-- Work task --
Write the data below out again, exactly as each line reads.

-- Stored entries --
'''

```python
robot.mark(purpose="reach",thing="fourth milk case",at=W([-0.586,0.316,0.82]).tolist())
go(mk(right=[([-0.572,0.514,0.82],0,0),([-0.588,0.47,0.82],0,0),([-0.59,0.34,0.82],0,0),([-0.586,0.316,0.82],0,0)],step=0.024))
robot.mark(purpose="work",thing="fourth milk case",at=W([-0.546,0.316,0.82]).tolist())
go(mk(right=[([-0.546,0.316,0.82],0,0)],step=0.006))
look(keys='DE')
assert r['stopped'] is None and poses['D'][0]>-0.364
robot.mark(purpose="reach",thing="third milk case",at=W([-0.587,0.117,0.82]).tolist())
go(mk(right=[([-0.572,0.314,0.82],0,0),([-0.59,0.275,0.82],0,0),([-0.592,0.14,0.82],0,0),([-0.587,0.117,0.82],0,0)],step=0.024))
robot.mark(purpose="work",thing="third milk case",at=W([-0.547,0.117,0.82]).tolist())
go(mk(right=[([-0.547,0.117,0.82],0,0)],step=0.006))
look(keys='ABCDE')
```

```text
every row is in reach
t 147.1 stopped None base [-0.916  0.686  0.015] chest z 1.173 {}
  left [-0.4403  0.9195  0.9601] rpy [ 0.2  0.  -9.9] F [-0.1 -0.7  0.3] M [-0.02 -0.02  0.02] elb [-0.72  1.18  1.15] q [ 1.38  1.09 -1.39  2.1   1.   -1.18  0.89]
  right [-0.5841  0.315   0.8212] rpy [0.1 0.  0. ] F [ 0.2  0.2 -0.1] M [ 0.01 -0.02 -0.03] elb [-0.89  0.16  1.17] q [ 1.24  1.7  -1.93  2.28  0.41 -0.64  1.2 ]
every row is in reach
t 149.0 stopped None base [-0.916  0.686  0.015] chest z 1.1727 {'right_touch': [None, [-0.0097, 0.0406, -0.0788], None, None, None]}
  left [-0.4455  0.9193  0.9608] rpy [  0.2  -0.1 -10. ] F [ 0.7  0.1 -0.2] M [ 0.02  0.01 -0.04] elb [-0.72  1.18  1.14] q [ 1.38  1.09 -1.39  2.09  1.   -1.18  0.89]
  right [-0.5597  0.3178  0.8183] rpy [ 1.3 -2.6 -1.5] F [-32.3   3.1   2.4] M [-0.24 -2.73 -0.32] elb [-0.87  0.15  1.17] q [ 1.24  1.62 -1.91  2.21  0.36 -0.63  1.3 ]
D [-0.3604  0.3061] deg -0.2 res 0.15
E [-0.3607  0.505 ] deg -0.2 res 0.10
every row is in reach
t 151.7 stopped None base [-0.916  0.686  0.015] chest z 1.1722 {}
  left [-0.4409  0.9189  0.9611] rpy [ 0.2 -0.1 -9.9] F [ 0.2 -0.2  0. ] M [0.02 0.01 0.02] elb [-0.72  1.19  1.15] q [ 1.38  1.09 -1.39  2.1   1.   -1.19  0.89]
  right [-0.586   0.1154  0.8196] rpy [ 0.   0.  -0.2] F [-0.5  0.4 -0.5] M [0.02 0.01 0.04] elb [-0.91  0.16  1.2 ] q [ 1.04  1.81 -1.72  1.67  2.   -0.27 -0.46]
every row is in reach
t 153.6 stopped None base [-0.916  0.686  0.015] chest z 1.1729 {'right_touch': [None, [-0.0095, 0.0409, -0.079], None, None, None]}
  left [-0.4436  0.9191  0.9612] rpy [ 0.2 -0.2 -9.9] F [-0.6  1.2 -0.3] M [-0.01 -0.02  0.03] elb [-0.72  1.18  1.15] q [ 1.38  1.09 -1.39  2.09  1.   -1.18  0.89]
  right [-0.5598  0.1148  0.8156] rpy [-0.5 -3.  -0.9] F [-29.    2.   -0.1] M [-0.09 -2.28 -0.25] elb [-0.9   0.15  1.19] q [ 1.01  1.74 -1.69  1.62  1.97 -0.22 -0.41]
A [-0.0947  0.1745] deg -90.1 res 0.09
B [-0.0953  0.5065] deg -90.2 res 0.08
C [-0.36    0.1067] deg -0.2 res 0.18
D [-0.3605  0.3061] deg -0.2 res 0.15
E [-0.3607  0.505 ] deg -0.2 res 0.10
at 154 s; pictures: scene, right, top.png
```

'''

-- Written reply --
```python
robot.mark(purpose="reach",thing="fourth milk case",at=W([-0.586,0.316,0.82]).tolist())
go(mk(right=[([-0.572,0.514,0.82],0,0),([-0.588,0.47,0.82],0,0),([-0.59,0.34,0.82],0,0),([-0.586,0.316,0.82],0,0)],step=0.024))
robot.mark(purpose="work",thing="fourth milk case",at=W([-0.546,0.316,0.82]).tolist())
go(mk(right=[([-0.546,0.316,0.82],0,0)],step=0.006))
look(keys='DE')
assert r['stopped'] is None and poses['D'][0]>-0.364
robot.mark(purpose="reach",thing="third milk case",at=W([-0.587,0.117,0.82]).tolist())
go(mk(right=[([-0.572,0.314,0.82],0,0),([-0.59,0.275,0.82],0,0),([-0.592,0.14,0.82],0,0),([-0.587,0.117,0.82],0,0)],step=0.024))
robot.mark(purpose="work",thing="third milk case",at=W([-0.547,0.117,0.82]).tolist())
go(mk(right=[([-0.547,0.117,0.82],0,0)],step=0.006))
look(keys='ABCDE')
```

```text
every row is in reach
t 147.1 stopped None base [-0.916  0.686  0.015] chest z 1.173 {}
  left [-0.4403  0.9195  0.9601] rpy [ 0.2  0.  -9.9] F [-0.1 -0.7  0.3] M [-0.02 -0.02  0.02] elb [-0.72  1.18  1.15] q [ 1.38  1.09 -1.39  2.1   1.   -1.18  0.89]
  right [-0.5841  0.315   0.8212] rpy [0.1 0.  0. ] F [ 0.2  0.2 -0.1] M [ 0.01 -0.02 -0.03] elb [-0.89  0.16  1.17] q [ 1.24  1.7  -1.93  2.28  0.41 -0.64  1.2 ]
every row is in reach
t 149.0 stopped None base [-0.916  0.686  0.015] chest z 1.1727 {'right_touch': [None, [-0.0097, 0.0406, -0.0788], None, None, None]}
  left [-0.4455  0.9193  0.9608] rpy [  0.2  -0.1 -10. ] F [ 0.7  0.1 -0.2] M [ 0.02  0.01 -0.04] elb [-0.72  1.18  1.14] q [ 1.38  1.09 -1.39  2.09  1.   -1.18  0.89]
  right [-0.5597  0.3178  0.8183] rpy [ 1.3 -2.6 -1.5] F [-32.3   3.1   2.4] M [-0.24 -2.73 -0.32] elb [-0.87  0.15  1.17] q [ 1.24  1.62 -1.91  2.21  0.36 -0.63  1.3 ]
D [-0.3604  0.3061] deg -0.2 res 0.15
E [-0.3607  0.505 ] deg -0.2 res 0.10
every row is in reach
t 151.7 stopped None base [-0.916  0.686  0.015] chest z 1.1722 {}
  left [-0.4409  0.9189  0.9611] rpy [ 0.2 -0.1 -9.9] F [ 0.2 -0.2  0. ] M [0.02 0.01 0.02] elb [-0.72  1.19  1.15] q [ 1.38  1.09 -1.39  2.1   1.   -1.19  0.89]
  right [-0.586   0.1154  0.8196] rpy [ 0.   0.  -0.2] F [-0.5  0.4 -0.5] M [0.02 0.01 0.04] elb [-0.91  0.16  1.2 ] q [ 1.04  1.81 -1.72  1.67  2.   -0.27 -0.46]
every row is in reach
t 153.6 stopped None base [-0.916  0.686  0.015] chest z 1.1729 {'right_touch': [None, [-0.0095, 0.0409, -0.079], None, None, None]}
  left [-0.4436  0.9191  0.9612] rpy [ 0.2 -0.2 -9.9] F [-0.6  1.2 -0.3] M [-0.01 -0.02  0.03] elb [-0.72  1.18  1.15] q [ 1.38  1.09 -1.39  2.09  1.   -1.18  0.89]
  right [-0.5598  0.1148  0.8156] rpy [-0.5 -3.  -0.9] F [-29.    2.   -0.1] M [-0.09 -2.28 -0.25] elb [-0.9   0.15  1.19] q [ 1.01  1.74 -1.69  1.62  1.97 -0.22 -0.41]
A [-0.0947  0.1745] deg -90.1 res 0.09
B [-0.0953  0.5065] deg -90.2 res 0.08
C [-0.36    0.1067] deg -0.2 res 0.18
D [-0.3605  0.3061] deg -0.2 res 0.15
E [-0.3607  0.505 ] deg -0.2 res 0.10
at 154 s; pictures: scene, right, top.png
```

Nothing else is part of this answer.